La trama, llena de diálogos casi perfectos (quizá porque han sido minuciosamente construidos durante ¡22 años!) pertenece a una fábula anclada a la realidad y revitalizada por Juan José Campanella, el director de cine argentino oscarizado por El secreto de sus ojos, que hace películas como quien hace estupendas travesuras. El otro día llegó —con el ego a cuestas— a la Academia de Cine (que, por cierto, tiene la ¿desgracia? de estar ubicada junto a la sede del Partido Popular; tan fachas ellos, tan progres los cineastas) para presentarnos El cuento de las comadrejas (la cinta más taquillera de este año en su país, según dijo) y contó que si tardó tanto en filmar esta película fue porque el propósito era enorme: rendirle un homenaje al cine. Lo hace, pero también va más allá: provoca una reflexión sobre el lugar que ocupan las personas mayores en la sociedad actual, sobre lo efímero que es el éxito y sobre la avidez humana (que —ejem, ejem— nos hermana con las comadrejas). Pero a todo esto se llega después de una sucesión de carcajadas.

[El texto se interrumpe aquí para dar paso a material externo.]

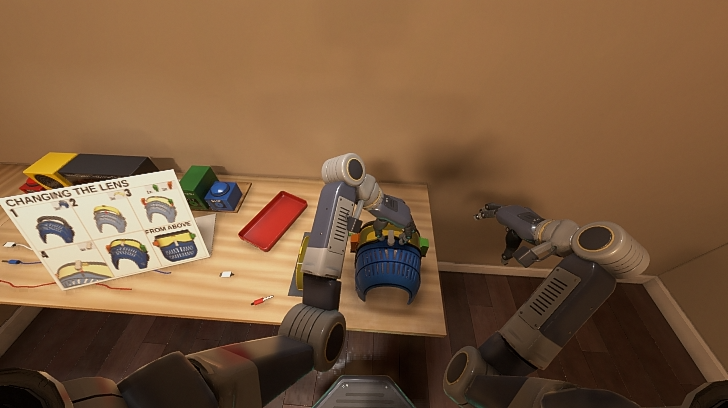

La obsesión de este director siempre ha sido el amor de larga duración. No los primeros seis meses de relación en pareja (como hacen miles de “comedias románticas”), sino el cúmulo de años en los que, después de arrinconar la pasión, dos personas continúan juntas —acompañándose, soportándose— y su amor se torna negro al llenarse de reclamos, sarcasmo y hasta insultos constantes, los cuales, sin embargo, son incapaces de derribar la costumbre de estar juntos. Véanse, sobre todo, las “relaciones de antes”, las de nuestros abuelos, las de nuestros padres (todo hay que decirlo). “Me atraen las historias de aquellos que permanecen juntos durante muchos años: cómo mantienen y reconvierten su amor, cómo de pronto lo que parecía lindo empieza a molestar, cómo una risa cantarina empieza a ser una risa irritante, cómo algunos sentimientos se guardan en un cajón y no vuelven a salir, y cómo a partir de cierto momento todo esto se vive con normalidad. ¿No les parece súper interesante?”, abundó Campanella (que iba vestido, claro, de negro).

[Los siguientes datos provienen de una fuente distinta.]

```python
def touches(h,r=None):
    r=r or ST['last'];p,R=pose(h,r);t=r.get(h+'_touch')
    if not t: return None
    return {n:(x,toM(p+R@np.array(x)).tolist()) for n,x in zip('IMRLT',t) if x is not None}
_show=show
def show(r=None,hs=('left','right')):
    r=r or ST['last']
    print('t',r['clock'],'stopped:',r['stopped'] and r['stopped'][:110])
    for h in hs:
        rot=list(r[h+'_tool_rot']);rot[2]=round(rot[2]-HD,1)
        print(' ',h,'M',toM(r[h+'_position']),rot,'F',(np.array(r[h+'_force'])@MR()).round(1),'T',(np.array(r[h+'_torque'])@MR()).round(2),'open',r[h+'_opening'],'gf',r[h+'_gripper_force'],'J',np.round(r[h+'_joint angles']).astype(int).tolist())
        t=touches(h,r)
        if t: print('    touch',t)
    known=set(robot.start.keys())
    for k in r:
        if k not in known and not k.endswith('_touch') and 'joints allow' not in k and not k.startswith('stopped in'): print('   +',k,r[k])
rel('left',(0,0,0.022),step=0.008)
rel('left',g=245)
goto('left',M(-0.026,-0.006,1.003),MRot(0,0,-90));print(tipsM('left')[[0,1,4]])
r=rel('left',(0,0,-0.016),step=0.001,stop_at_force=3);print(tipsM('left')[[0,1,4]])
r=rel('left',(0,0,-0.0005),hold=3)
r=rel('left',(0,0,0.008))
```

La película, en realidad, es una versión corregida y aumentada de Los muchachos de antes no usaban arsénico, “una cinta maldita que no tuvo suerte en su momento”, explicó el cineasta, “pero que hoy es de culto. Se estrenó una semana después del golpe de 1976, que desembocó en la última dictadura argentina, cuando le decían a la gente que no saliera a la calle, lo que obviamente no benefició al cine”. Al principio, Campanella pensó en transformar aquel filme en una obra de teatro (y se nota mucho ahora en la pantalla), pero desechó esa idea ante la oportunidad de celebrar el tipo de cine que lo formó.

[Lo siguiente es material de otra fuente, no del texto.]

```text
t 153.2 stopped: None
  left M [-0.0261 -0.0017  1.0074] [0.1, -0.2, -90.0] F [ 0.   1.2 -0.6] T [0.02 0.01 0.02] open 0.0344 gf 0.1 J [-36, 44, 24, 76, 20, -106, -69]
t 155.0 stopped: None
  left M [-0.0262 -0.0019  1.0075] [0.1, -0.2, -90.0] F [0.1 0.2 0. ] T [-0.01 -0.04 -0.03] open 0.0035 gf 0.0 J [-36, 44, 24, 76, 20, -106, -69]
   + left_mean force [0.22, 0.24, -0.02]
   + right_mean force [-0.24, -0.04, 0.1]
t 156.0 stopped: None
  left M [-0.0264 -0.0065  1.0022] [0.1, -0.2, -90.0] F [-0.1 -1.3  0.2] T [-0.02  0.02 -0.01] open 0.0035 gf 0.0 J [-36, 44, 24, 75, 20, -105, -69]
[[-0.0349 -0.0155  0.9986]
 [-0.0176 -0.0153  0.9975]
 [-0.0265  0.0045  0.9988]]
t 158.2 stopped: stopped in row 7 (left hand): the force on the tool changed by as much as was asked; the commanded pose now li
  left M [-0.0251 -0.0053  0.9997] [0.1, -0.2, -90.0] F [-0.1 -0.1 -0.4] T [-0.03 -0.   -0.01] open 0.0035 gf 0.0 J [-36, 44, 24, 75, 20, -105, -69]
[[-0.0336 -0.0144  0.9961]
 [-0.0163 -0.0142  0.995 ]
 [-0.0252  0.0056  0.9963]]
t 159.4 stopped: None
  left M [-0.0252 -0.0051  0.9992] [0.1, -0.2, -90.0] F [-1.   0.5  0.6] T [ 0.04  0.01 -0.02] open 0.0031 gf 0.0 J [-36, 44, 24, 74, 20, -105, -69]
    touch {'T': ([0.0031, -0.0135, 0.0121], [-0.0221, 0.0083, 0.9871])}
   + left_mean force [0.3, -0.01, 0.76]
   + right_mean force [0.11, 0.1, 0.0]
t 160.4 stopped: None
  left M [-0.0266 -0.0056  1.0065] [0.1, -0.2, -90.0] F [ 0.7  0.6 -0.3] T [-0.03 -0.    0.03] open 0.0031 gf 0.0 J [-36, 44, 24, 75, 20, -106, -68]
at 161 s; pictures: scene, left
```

El rodaje de esta fábula, como todos, guarda varias anécdotas, pero también desencadenó en este hombre calvo y de sonrisa fácil la que quizá sea la síntesis del oficio de director, esa en la que “todo depende de las elecciones que se toman: qué actores eliges, qué decides filmar y, de lo que filmas, qué decides mostrar luego. Es con la elección de los ingredientes cuando se consigue un buen platillo. En el cine, si tienes una buena historia y buenos actores, es fácil. Teniendo eso, al llevarla a cabo, sólo se trata de dirigir el tráfico”. Pero a reserva de todo esto, no está de más decir que ese aire antiguo que tiene la cinta, esas escenografías recargadas, esa atmósfera mordaz e inteligente y esos diálogos tan literarios como los de antaño, convierten a El cuento de las comadrejas en una muestra de ingenio a caballo entre el humor negro y el amor negro.